In 1996-97, the Department of Budget and Planning was transferred from the Office of the Mayor to the Office of the Chief Financial Officer, where it became the Office of Budget and Planning. Anthony Williams, who later became the District’s Mayor, was the Chief Financial Officer (CFO) at the time. After the transfer, Williams terminated the Office’s prior “liberal attendance policy and required all budget and accounting personnel to report for work from 8:15 a.m. to 4:45 p.m.” Defs.’ Statement of Material Facts ¶ 7.
Haynes’ schedule did not comport with the new policy. In a memorandum dated September 17, 1997, Haynes’ supervisor “inform[ed] him that he needed to comply with the attendance policy and report to the office by no later than 9:30 a.m.” Id. ¶ 8. A year later, Haynes’ September 1998 performance appraisal again warned that he “[n]eed[ed] to adjust his work schedule so that he [could] work during regular working hours and be a more effective team player.” 9/15/98 Performance Evaluation at 3 (J.A. 60).

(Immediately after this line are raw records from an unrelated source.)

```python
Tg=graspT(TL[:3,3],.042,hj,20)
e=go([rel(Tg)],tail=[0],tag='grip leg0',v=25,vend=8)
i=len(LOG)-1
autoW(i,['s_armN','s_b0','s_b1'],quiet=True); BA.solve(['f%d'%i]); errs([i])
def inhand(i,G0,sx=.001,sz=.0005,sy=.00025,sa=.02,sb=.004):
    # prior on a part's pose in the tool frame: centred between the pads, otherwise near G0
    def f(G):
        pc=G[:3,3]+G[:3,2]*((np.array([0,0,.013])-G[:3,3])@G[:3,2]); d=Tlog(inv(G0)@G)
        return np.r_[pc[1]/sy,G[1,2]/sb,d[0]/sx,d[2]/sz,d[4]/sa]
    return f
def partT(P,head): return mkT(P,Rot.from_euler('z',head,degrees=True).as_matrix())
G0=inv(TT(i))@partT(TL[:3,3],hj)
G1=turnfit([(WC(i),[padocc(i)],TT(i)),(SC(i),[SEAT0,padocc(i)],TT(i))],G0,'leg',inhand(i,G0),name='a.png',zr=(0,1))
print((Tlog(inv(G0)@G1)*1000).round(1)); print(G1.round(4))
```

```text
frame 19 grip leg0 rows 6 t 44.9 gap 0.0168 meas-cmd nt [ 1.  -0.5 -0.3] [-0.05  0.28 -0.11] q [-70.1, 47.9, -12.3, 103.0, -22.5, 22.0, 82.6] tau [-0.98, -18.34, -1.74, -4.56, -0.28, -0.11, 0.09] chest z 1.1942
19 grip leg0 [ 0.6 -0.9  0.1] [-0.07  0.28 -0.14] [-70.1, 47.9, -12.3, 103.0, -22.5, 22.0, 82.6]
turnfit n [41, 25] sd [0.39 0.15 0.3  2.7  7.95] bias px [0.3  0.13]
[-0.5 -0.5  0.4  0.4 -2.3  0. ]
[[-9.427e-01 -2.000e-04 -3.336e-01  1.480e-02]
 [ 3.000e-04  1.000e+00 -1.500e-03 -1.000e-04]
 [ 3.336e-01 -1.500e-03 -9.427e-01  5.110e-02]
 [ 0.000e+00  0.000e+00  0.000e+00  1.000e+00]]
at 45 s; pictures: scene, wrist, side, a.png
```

Haynes responded with a lengthy memorandum, advising that he had “acquired an allergic reaction to something that lives within this building.” 9/25/98 Haynes Mem. at 2 (J.A. 79). He complained that the District had failed to test his office’s air quality and to accommodate him with a work schedule that would permit him “to come to work at later times when [he] suffered sleep deprivation.” Haynes Aff. ¶ 24 (J.A. 43).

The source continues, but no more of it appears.